Une présence

J’habite ici depuis très longtemps. Ne me demandez pas depuis quand : quelle importance ? peut-être d’ailleurs ai-je toujours vécu là. Je suis le souffle qui fait frémir le rideau de la cheminée, je suis le bois de l’escalier qui se manifeste sous vos pas hésitants, je suis le parfum indéfinissable et quelque peu énigmatique qui s’empare de vous sitôt franchi le seuil de cet endroit.
Car vous m’avez ressenti, n’est-ce pas ?
Vous ne me voyez pas, c’est normal, j’ai fini par me fondre dans le décor, quand bien même fût-il de Noël.
Je cours et je vole de pièce en pièce, insaisissable mouvement qui vous oblige à vous retourner pour vous arrêter l’espace de quelques secondes et percevoir l’invisible.
Je caracole et plane au-dessus de tout objet, infatigable ondulation qui dépose son empreinte impalpable et incertaine.
Je m’attarde à l’orée de votre cœur pour sonder et apprécier les sentiments que vous nourrissez à mon égard.
Je parcours les méandres de votre âme : j’y figure en bonne place et cela me rassure.

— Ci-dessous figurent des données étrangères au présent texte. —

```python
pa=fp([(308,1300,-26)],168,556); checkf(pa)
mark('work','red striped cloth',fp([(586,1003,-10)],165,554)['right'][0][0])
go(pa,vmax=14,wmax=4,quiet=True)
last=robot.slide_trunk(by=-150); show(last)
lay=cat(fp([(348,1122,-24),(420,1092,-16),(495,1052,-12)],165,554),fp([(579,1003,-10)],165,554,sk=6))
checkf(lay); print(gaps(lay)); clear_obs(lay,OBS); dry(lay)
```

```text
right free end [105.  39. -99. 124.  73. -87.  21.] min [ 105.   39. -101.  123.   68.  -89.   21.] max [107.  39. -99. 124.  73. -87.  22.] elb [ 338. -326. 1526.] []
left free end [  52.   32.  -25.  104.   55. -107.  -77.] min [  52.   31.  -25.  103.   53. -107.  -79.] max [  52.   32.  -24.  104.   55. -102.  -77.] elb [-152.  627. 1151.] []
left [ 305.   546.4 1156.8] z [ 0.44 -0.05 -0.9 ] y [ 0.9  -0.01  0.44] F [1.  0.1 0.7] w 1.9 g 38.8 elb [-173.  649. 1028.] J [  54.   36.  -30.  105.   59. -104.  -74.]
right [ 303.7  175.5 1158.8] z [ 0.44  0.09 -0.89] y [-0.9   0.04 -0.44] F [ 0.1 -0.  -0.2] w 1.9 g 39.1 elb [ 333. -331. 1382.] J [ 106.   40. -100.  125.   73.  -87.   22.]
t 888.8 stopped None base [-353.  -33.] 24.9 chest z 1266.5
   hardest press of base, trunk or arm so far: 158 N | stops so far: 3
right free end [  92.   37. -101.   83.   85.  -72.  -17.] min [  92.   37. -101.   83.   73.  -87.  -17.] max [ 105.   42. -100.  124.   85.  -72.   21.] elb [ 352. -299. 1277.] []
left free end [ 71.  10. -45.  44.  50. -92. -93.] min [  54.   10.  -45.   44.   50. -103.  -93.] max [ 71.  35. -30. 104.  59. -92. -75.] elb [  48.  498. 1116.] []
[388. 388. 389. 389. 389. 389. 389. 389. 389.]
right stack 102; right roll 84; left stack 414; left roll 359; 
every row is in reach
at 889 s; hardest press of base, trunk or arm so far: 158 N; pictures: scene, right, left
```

Car je veux continuer à vivre dans cette maison, susciter et raviver les mêmes émotions qu’autrefois. Aujourd’hui, Noël s’installe, événement privilégié qui n’usurpera pas ma présence pour autant. Je vais donc me l’approprier, l’habiller de ma couleur et de la fragrance qui n’appartient qu’à ce lieu, lui insuffler la douce impulsion qui me ressemblera.
Le jour de Noël, chaque cadeau reçu ou offert sera enveloppé de mon amour, telle une aura qui conférera son caractère unique et donc précieux. Vous le ressentirez au plus profond de vous-mêmes.

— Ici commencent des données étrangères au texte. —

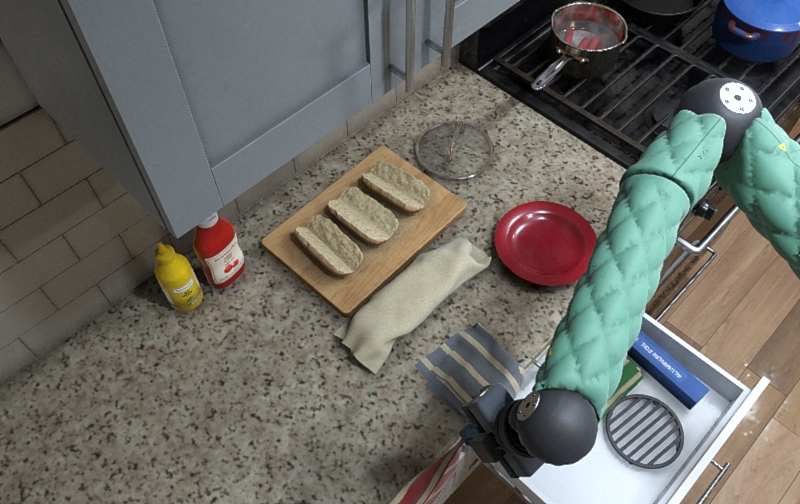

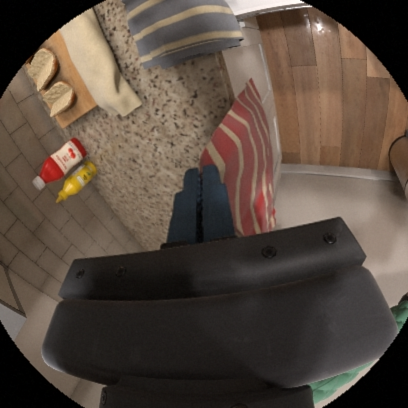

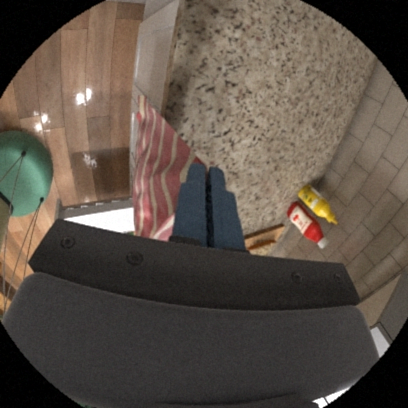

Chaque effluve dispensée par le sapin vous renverra vers ces forêts dans lesquelles j’aimais tant me perdre, si sensible à l’émanation de ces forces mystérieuses et régénératrices, qu’une part de moi-même en est sûrement restée captive.

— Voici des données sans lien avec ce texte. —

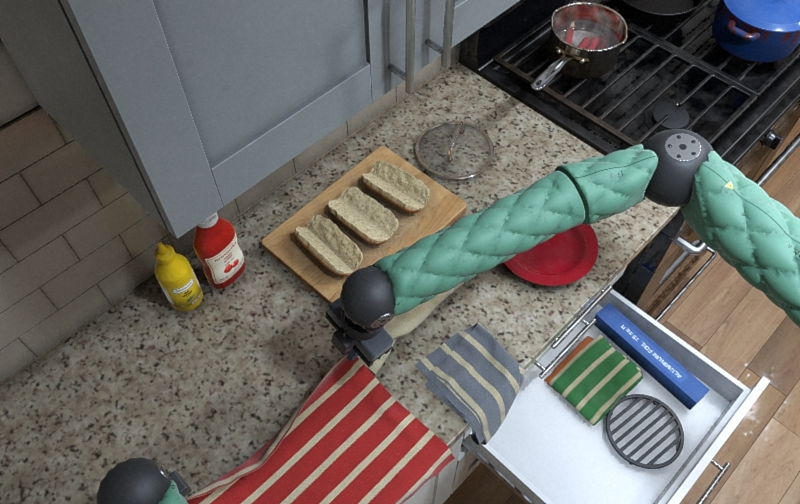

Chaque place autour de la table vous ramènera veux ceux qui ne viendront plus jamais s’y asseoir. Vous restreindrez le cercle mais vous ne pourrez pas vaincre ce vide car il est intemporel et rien ne saurait le combler.
Chaque guirlande brillera d’une pointe de nostalgie, vous la respirerez, vous vous en laisserez imprégner.
Je sais encore que c’est moi qui recueillerai vos larmes et vos joies, vos espoirs comme vos désillusions, éternel confident, à jamais privé de parole mais non de sensibilité. Pourtant… pourtant, je sais aussi que lorsque vous évoquerez ce que je suis, ce que j’étais, c’est moi qui vibrerai si fort que vos conversations s’interrompront ; vous penserez entendre, étonnés, la plainte du vent dans la cheminée. Son rideau s’animera alors d’un souffle, et vous saurez intimement qu’il s’agit du mien venu vous envelopper de la paix de Noël.
Car je suis… je suis l’esprit de la maison.